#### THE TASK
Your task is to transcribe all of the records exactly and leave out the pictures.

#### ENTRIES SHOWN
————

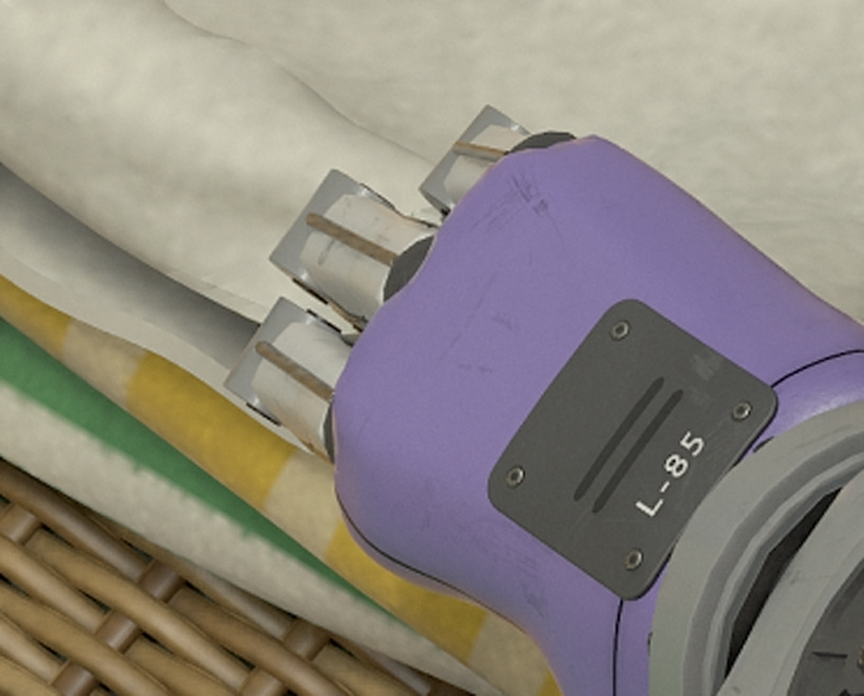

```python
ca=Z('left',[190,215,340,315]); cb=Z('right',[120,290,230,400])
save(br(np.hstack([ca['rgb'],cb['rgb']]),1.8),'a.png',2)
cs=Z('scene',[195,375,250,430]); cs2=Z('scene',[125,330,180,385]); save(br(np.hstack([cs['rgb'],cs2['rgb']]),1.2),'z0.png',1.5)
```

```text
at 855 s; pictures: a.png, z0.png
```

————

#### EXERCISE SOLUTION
```python
ca=Z('left',[190,215,340,315]); cb=Z('right',[120,290,230,400])
save(br(np.hstack([ca['rgb'],cb['rgb']]),1.8),'a.png',2)
cs=Z('scene',[195,375,250,430]); cs2=Z('scene',[125,330,180,385]); save(br(np.hstack([cs['rgb'],cs2['rgb']]),1.2),'z0.png',1.5)
```

```text
at 855 s; pictures: a.png, z0.png
```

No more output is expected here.